Friday, June 17, 2011

The Promise of The Khan Academy

As you've probably noticed from my blog posts, I believe that public education is in the process of a complete reboot. The current system is undergoing a sea change caused by a lack of state and federal funding, a mistaken obsession with standardized tests as a demonstration of adequate knowledge, an unsustainable teacher retirement system, and most recently an economy that doesn't really support the road map to success that we've espoused for 100 years - get a high school diploma, get a four year liberal arts degree, get high paying job, live the American dream.

Amidst all of this educational noise, there is also a fundamental shift going on in the clients that the system serves - the students. Technology is the catalyst that allows students to endlessly entertain themselves, to access information from any source at any moment, and ultimately to bypass that boring teacher who stands up in front of the class and lectures for 70 minutes every day. Like it or not, teachers are in competition for attention in the same way that major media outlets compete for our listeners, viewers, and ad dollars. Agreed that students must have the desire to learn and not just play. But the internet opens up resources for kids that the education system must learn to incorporate.

If you haven't done so, please check out the Khan Academy. Quoting their site, "Khan Academy is a free world-class education for anyone anywhere. The Khan Academy is an organization on a mission. We're a not-for-profit with the goal of changing education for the better by providing a free world-class education to anyone anywhere. All of the site's resources are available to anyone. It doesn't matter if you are a student, teacher, home-schooler, principal, adult returning to the classroom after 20 years, or a friendly alien just trying to get a leg up in earthly biology. The Khan Academy's materials and resources are available to you completely free of charge."

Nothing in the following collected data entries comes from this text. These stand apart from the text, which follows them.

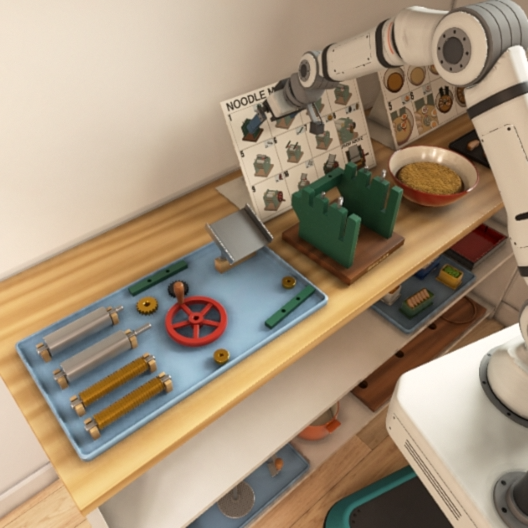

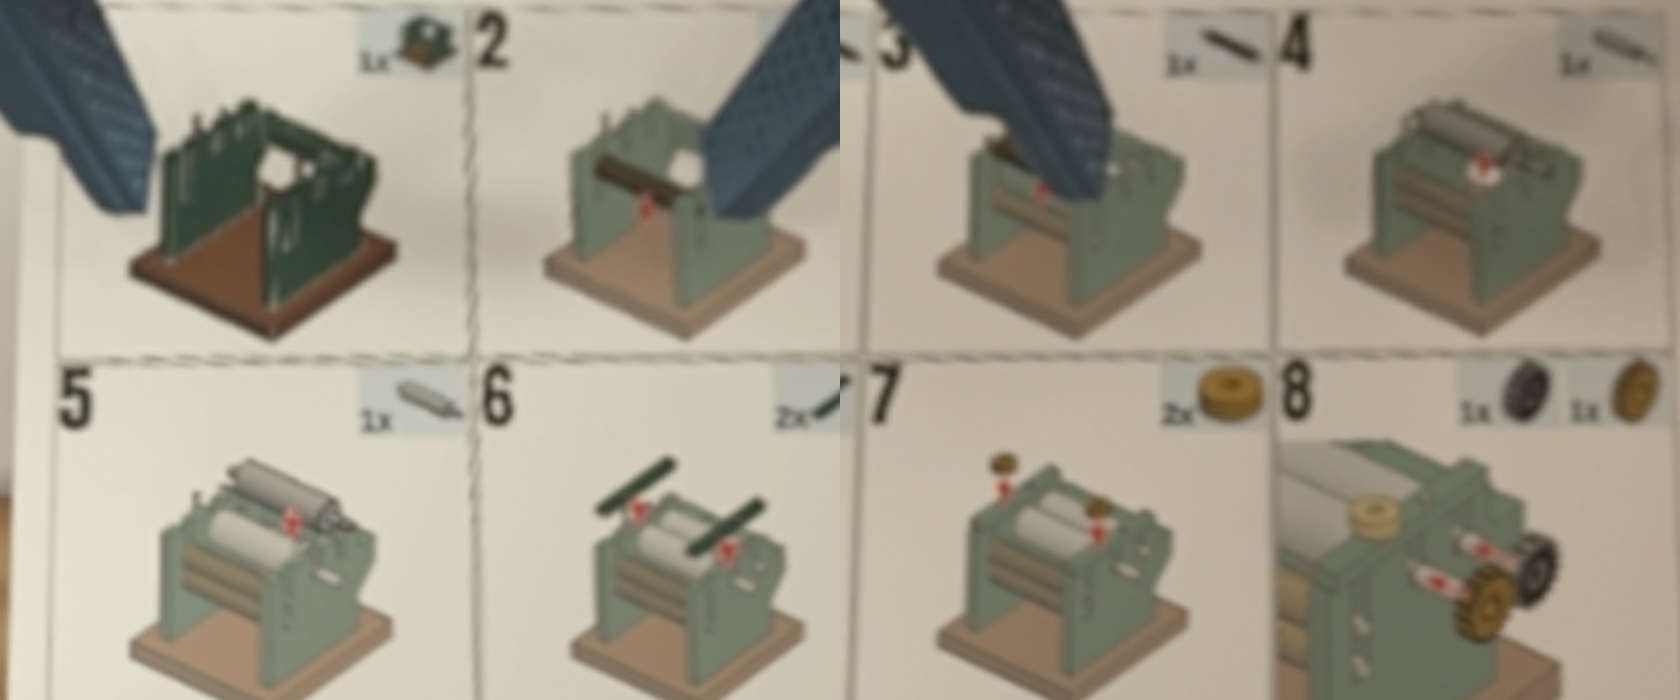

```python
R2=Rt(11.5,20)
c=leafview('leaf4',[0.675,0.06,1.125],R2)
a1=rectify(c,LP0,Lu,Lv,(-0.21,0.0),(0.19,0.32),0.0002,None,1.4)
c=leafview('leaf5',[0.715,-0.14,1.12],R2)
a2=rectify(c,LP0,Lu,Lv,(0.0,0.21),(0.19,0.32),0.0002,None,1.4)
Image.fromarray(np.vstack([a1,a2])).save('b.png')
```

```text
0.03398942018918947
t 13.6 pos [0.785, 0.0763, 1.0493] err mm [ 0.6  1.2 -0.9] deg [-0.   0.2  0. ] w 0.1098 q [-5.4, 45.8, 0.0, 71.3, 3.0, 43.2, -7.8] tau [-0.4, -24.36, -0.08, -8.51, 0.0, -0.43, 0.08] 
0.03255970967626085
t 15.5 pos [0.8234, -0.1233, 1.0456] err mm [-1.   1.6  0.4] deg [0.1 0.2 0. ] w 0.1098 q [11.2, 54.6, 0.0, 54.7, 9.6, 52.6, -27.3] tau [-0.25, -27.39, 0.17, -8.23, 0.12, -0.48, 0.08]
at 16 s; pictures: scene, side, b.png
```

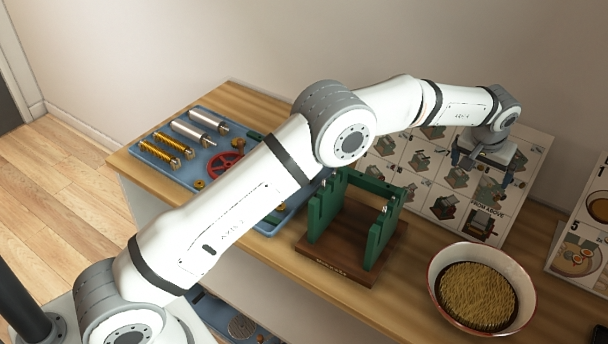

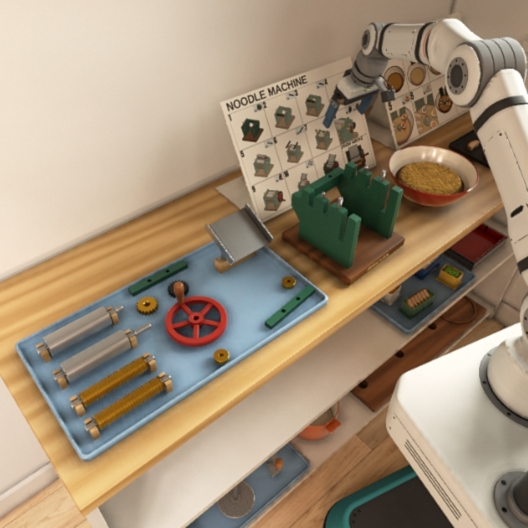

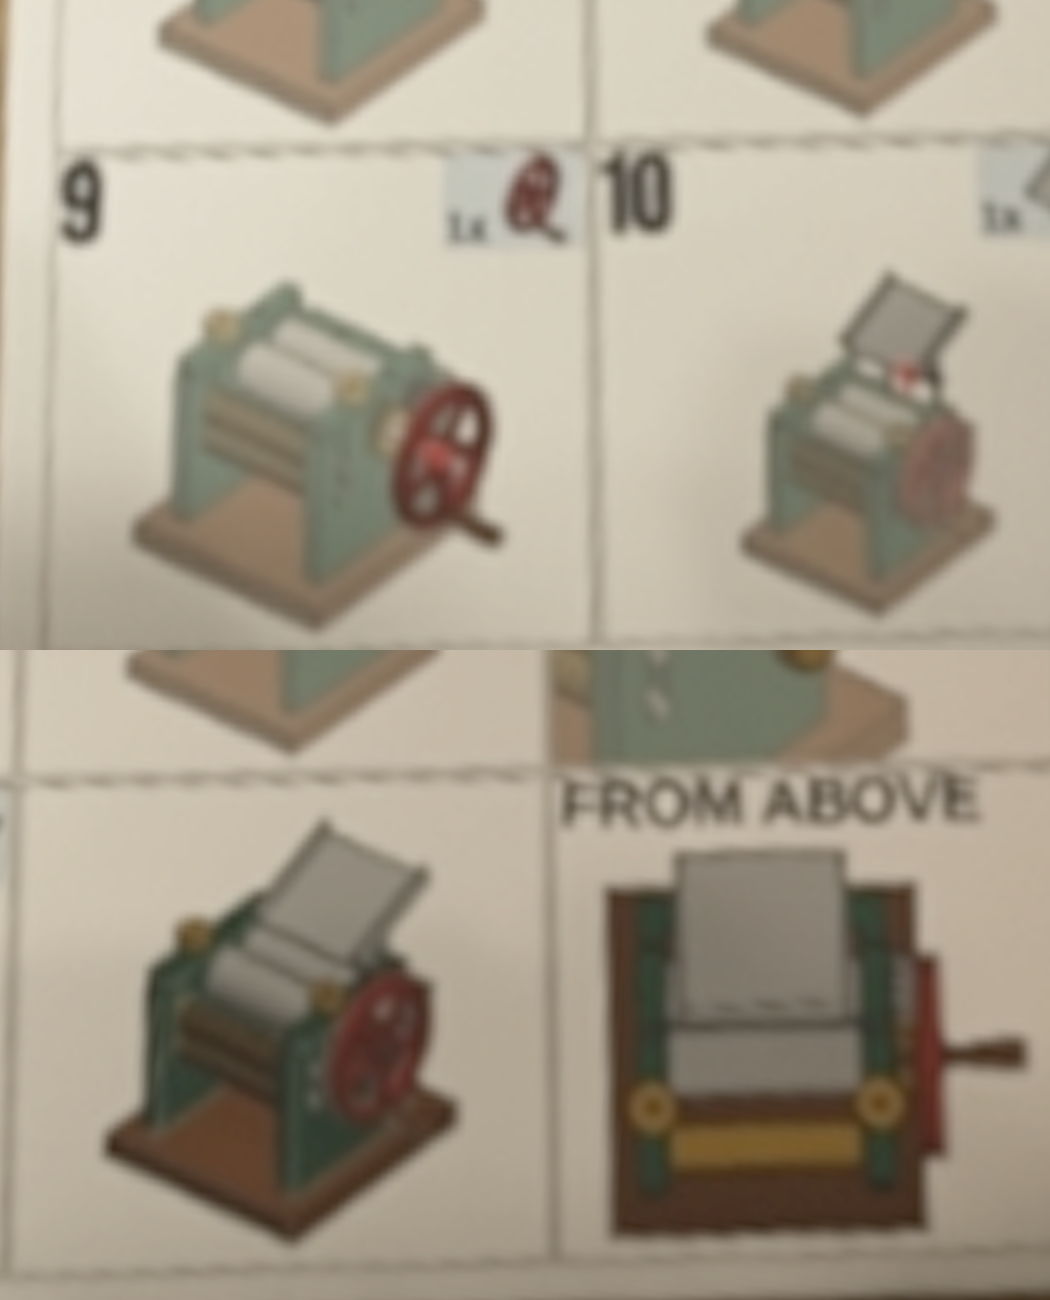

The Khan Academy is the brainchild of Salman Khan, a first generation American who was an educational star in his own right receiving degrees from MIT and Harvard. What's cool about Salman is that he rejected a high-paying career in finance to start this adventure in online education. His site features over 2,100 videos and self-paced exercises on core tenets of math, science, and the humanities. He also provides cool features like knowledge maps, instant user stats, and some traditional gaming features like achievements/badges. Akin to his methods, why not check out this Ted video and get the deets from the horses mouth instead of letting me ramble:

Bravo! Now... if only our public education systems can find a way to embrace this awesomeness! I can imagine an educational future where students choose their own teachers, are offered endless opportunities and access to materials and practice, and ultimately drive their own educational path. We can get started now by supporting this site as a complimentary practice to classroom-based learning. We have an old saying at school that you'll hear out of many teachers' mouths, "I am a life long learner." As cheesy as this sounds, it's a transformative lifestyle. I encourage all of you to take one sample lesson at The Khan Academy.

1 comment:

Anonymous said...

thanks for sharing this info. I learned about Ted awhile ago and am blown away by the information we have acsess to!